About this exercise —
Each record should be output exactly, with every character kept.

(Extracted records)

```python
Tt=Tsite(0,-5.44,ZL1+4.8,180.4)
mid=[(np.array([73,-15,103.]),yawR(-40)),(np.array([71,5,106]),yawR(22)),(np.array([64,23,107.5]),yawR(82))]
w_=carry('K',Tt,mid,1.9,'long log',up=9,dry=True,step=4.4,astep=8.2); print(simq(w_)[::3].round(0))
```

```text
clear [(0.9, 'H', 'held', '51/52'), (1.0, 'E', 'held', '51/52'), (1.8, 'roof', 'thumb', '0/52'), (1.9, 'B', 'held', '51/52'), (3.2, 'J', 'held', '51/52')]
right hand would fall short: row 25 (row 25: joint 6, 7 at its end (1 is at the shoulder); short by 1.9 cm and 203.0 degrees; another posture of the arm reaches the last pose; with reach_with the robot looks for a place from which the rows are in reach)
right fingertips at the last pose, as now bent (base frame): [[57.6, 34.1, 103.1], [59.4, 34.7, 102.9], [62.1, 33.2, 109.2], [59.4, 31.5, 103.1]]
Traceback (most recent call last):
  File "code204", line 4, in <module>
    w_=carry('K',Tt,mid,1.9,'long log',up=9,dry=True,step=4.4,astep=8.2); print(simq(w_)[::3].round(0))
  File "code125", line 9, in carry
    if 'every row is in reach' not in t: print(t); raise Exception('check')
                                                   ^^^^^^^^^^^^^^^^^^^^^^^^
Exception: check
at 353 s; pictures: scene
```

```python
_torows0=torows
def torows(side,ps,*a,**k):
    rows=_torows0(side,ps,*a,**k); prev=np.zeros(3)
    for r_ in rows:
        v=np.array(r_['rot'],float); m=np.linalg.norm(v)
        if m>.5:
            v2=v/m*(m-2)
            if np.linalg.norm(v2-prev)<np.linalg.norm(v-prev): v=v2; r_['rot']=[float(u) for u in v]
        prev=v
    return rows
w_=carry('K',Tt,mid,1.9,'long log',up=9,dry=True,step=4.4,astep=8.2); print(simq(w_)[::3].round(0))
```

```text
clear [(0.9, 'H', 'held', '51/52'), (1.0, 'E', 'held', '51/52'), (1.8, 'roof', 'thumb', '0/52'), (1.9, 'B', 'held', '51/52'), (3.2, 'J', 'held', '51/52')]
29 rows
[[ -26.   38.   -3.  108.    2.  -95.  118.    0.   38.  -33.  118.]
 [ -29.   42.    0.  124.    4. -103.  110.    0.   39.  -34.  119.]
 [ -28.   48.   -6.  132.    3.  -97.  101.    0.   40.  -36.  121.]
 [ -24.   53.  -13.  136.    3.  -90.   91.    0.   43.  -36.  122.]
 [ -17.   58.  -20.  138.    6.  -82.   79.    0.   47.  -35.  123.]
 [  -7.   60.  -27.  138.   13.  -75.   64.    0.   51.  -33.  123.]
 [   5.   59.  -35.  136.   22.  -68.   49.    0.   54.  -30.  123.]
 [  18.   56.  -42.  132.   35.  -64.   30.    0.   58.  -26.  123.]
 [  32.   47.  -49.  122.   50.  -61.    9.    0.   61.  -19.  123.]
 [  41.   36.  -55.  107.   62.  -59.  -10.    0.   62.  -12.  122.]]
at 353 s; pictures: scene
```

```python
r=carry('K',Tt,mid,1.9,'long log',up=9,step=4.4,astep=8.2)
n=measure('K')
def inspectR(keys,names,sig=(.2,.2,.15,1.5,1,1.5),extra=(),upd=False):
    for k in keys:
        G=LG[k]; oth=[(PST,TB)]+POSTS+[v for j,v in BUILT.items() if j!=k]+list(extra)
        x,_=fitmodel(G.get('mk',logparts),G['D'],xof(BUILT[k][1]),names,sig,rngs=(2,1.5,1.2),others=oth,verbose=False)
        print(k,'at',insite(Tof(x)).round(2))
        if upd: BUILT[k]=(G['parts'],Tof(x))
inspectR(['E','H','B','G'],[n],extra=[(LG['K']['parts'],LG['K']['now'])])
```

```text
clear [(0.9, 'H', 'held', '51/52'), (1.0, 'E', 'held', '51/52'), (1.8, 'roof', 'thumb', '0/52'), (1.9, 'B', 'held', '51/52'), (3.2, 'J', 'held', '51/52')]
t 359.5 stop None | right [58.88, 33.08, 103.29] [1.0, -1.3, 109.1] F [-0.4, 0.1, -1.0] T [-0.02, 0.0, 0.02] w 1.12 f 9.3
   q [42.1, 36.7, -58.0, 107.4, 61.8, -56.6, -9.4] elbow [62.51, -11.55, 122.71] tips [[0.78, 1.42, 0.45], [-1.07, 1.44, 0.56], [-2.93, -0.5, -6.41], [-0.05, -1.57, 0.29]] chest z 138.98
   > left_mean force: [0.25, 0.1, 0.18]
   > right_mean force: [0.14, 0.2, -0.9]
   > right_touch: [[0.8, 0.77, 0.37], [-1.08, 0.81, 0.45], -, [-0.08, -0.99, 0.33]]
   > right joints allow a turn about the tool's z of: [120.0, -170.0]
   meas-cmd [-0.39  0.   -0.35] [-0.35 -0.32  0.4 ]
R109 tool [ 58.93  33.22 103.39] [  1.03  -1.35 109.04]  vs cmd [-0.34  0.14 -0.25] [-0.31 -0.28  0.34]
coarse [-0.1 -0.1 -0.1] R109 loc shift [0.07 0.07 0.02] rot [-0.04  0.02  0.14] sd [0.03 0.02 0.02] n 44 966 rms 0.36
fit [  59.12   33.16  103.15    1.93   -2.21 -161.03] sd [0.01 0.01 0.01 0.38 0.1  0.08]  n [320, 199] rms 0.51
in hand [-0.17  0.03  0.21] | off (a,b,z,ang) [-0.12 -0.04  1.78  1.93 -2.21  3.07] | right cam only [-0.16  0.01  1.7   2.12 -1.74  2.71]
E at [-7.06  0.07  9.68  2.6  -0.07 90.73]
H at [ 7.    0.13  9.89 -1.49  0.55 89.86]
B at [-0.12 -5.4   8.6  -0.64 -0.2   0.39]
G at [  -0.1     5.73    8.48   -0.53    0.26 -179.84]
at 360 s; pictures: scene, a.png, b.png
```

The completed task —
```python
Tt=Tsite(0,-5.44,ZL1+4.8,180.4)
mid=[(np.array([73,-15,103.]),yawR(-40)),(np.array([71,5,106]),yawR(22)),(np.array([64,23,107.5]),yawR(82))]
w_=carry('K',Tt,mid,1.9,'long log',up=9,dry=True,step=4.4,astep=8.2); print(simq(w_)[::3].round(0))
```

```text
clear [(0.9, 'H', 'held', '51/52'), (1.0, 'E', 'held', '51/52'), (1.8, 'roof', 'thumb', '0/52'), (1.9, 'B', 'held', '51/52'), (3.2, 'J', 'held', '51/52')]
right hand would fall short: row 25 (row 25: joint 6, 7 at its end (1 is at the shoulder); short by 1.9 cm and 203.0 degrees; another posture of the arm reaches the last pose; with reach_with the robot looks for a place from which the rows are in reach)
right fingertips at the last pose, as now bent (base frame): [[57.6, 34.1, 103.1], [59.4, 34.7, 102.9], [62.1, 33.2, 109.2], [59.4, 31.5, 103.1]]
Traceback (most recent call last):
  File "code204", line 4, in <module>
    w_=carry('K',Tt,mid,1.9,'long log',up=9,dry=True,step=4.4,astep=8.2); print(simq(w_)[::3].round(0))
  File "code125", line 9, in carry
    if 'every row is in reach' not in t: print(t); raise Exception('check')
                                                   ^^^^^^^^^^^^^^^^^^^^^^^^
Exception: check
at 353 s; pictures: scene
```

```python
_torows0=torows
def torows(side,ps,*a,**k):
    rows=_torows0(side,ps,*a,**k); prev=np.zeros(3)
    for r_ in rows:
        v=np.array(r_['rot'],float); m=np.linalg.norm(v)
        if m>.5:
            v2=v/m*(m-2)
            if np.linalg.norm(v2-prev)<np.linalg.norm(v-prev): v=v2; r_['rot']=[float(u) for u in v]
        prev=v
    return rows
w_=carry('K',Tt,mid,1.9,'long log',up=9,dry=True,step=4.4,astep=8.2); print(simq(w_)[::3].round(0))
```

```text
clear [(0.9, 'H', 'held', '51/52'), (1.0, 'E', 'held', '51/52'), (1.8, 'roof', 'thumb', '0/52'), (1.9, 'B', 'held', '51/52'), (3.2, 'J', 'held', '51/52')]
29 rows
[[ -26.   38.   -3.  108.    2.  -95.  118.    0.   38.  -33.  118.]
 [ -29.   42.    0.  124.    4. -103.  110.    0.   39.  -34.  119.]
 [ -28.   48.   -6.  132.    3.  -97.  101.    0.   40.  -36.  121.]
 [ -24.   53.  -13.  136.    3.  -90.   91.    0.   43.  -36.  122.]
 [ -17.   58.  -20.  138.    6.  -82.   79.    0.   47.  -35.  123.]
 [  -7.   60.  -27.  138.   13.  -75.   64.    0.   51.  -33.  123.]
 [   5.   59.  -35.  136.   22.  -68.   49.    0.   54.  -30.  123.]
 [  18.   56.  -42.  132.   35.  -64.   30.    0.   58.  -26.  123.]
 [  32.   47.  -49.  122.   50.  -61.    9.    0.   61.  -19.  123.]
 [  41.   36.  -55.  107.   62.  -59.  -10.    0.   62.  -12.  122.]]
at 353 s; pictures: scene
```

```python
r=carry('K',Tt,mid,1.9,'long log',up=9,step=4.4,astep=8.2)
n=measure('K')
def inspectR(keys,names,sig=(.2,.2,.15,1.5,1,1.5),extra=(),upd=False):
    for k in keys:
        G=LG[k]; oth=[(PST,TB)]+POSTS+[v for j,v in BUILT.items() if j!=k]+list(extra)
        x,_=fitmodel(G.get('mk',logparts),G['D'],xof(BUILT[k][1]),names,sig,rngs=(2,1.5,1.2),others=oth,verbose=False)
        print(k,'at',insite(Tof(x)).round(2))
        if upd: BUILT[k]=(G['parts'],Tof(x))
inspectR(['E','H','B','G'],[n],extra=[(LG['K']['parts'],LG['K']['now'])])
```

```text
clear [(0.9, 'H', 'held', '51/52'), (1.0, 'E', 'held', '51/52'), (1.8, 'roof', 'thumb', '0/52'), (1.9, 'B', 'held', '51/52'), (3.2, 'J', 'held', '51/52')]
t 359.5 stop None | right [58.88, 33.08, 103.29] [1.0, -1.3, 109.1] F [-0.4, 0.1, -1.0] T [-0.02, 0.0, 0.02] w 1.12 f 9.3
   q [42.1, 36.7, -58.0, 107.4, 61.8, -56.6, -9.4] elbow [62.51, -11.55, 122.71] tips [[0.78, 1.42, 0.45], [-1.07, 1.44, 0.56], [-2.93, -0.5, -6.41], [-0.05, -1.57, 0.29]] chest z 138.98
   > left_mean force: [0.25, 0.1, 0.18]
   > right_mean force: [0.14, 0.2, -0.9]
   > right_touch: [[0.8, 0.77, 0.37], [-1.08, 0.81, 0.45], -, [-0.08, -0.99, 0.33]]
   > right joints allow a turn about the tool's z of: [120.0, -170.0]
   meas-cmd [-0.39  0.   -0.35] [-0.35 -0.32  0.4 ]
R109 tool [ 58.93  33.22 103.39] [  1.03  -1.35 109.04]  vs cmd [-0.34  0.14 -0.25] [-0.31 -0.28  0.34]
coarse [-0.1 -0.1 -0.1] R109 loc shift [0.07 0.07 0.02] rot [-0.04  0.02  0.14] sd [0.03 0.02 0.02] n 44 966 rms 0.36
fit [  59.12   33.16  103.15    1.93   -2.21 -161.03] sd [0.01 0.01 0.01 0.38 0.1  0.08]  n [320, 199] rms 0.51
in hand [-0.17  0.03  0.21] | off (a,b,z,ang) [-0.12 -0.04  1.78  1.93 -2.21  3.07] | right cam only [-0.16  0.01  1.7   2.12 -1.74  2.71]
E at [-7.06  0.07  9.68  2.6  -0.07 90.73]
H at [ 7.    0.13  9.89 -1.49  0.55 89.86]
B at [-0.12 -5.4   8.6  -0.64 -0.2   0.39]
G at [  -0.1     5.73    8.48   -0.53    0.26 -179.84]
at 360 s; pictures: scene, a.png, b.png
```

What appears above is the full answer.